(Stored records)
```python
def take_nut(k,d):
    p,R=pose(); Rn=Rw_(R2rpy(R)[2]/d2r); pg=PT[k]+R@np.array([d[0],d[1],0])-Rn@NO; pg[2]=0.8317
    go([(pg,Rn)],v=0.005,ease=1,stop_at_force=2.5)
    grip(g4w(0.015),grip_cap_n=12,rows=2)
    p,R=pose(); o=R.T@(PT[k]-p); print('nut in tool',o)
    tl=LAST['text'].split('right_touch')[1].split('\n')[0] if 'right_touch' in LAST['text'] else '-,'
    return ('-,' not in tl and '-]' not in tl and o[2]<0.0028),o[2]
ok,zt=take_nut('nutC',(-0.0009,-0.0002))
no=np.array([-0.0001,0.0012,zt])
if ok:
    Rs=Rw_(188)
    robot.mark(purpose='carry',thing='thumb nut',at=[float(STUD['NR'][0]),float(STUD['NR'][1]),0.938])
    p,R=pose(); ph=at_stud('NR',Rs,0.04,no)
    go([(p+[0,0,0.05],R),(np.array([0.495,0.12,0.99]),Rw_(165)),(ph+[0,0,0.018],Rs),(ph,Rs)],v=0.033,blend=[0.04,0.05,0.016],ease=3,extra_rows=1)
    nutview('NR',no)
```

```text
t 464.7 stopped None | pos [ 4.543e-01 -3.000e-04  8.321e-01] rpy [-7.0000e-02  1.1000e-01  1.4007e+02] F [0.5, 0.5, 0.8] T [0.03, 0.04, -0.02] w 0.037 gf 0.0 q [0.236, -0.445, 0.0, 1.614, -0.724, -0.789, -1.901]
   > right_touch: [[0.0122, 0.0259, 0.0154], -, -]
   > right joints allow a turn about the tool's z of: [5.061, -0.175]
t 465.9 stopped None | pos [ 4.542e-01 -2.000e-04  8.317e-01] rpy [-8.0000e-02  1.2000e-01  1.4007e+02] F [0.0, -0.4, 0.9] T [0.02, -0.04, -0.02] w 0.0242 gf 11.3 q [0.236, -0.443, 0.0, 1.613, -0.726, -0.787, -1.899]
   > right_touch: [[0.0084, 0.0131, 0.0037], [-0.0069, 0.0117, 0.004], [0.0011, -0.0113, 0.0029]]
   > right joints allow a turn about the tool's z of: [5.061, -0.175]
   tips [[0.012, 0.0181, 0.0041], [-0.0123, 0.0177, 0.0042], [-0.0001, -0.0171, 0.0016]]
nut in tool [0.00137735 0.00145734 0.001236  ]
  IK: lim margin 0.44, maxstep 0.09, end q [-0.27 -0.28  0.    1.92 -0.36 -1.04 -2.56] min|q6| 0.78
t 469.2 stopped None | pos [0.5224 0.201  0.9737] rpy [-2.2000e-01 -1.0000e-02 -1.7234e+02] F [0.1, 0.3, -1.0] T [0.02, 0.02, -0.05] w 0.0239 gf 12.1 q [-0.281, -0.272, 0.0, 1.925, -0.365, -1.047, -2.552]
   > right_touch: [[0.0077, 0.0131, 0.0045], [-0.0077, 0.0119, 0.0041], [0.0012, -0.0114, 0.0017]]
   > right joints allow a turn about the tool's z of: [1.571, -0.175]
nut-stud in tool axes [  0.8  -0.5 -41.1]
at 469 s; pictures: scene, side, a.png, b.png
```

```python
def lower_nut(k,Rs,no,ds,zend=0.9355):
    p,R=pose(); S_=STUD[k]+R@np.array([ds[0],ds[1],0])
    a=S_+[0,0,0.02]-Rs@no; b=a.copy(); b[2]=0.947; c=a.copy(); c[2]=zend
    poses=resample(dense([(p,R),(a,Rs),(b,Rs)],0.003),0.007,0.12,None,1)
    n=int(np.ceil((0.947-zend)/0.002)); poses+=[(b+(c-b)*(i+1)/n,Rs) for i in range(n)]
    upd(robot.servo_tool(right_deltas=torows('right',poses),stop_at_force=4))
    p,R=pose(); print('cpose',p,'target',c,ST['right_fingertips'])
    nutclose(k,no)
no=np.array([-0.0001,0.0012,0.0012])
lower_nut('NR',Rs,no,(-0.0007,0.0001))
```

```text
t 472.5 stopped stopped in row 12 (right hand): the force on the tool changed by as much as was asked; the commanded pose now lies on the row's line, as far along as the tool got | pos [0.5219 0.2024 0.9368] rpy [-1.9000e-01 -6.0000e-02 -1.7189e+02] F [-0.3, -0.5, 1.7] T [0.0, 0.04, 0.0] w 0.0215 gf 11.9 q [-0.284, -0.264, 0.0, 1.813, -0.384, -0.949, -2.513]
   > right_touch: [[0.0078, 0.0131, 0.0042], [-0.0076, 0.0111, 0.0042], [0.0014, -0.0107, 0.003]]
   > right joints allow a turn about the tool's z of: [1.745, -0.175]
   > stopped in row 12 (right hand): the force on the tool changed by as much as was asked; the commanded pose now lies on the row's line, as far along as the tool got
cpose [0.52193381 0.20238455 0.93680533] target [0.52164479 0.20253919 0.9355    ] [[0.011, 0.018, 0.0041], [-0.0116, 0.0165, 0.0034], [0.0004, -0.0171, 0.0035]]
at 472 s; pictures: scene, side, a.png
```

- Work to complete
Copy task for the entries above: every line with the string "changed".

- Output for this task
t 472.5 stopped stopped in row 12 (right hand): the force on the tool changed by as much as was asked; the commanded pose now lies on the row's line, as far along as the tool got | pos [0.5219 0.2024 0.9368] rpy [-1.9000e-01 -6.0000e-02 -1.7189e+02] F [-0.3, -0.5, 1.7] T [0.0, 0.04, 0.0] w 0.0215 gf 11.9 q [-0.284, -0.264, 0.0, 1.813, -0.384, -0.949, -2.513]
   > stopped in row 12 (right hand): the force on the tool changed by as much as was asked; the commanded pose now lies on the row's line, as far along as the tool got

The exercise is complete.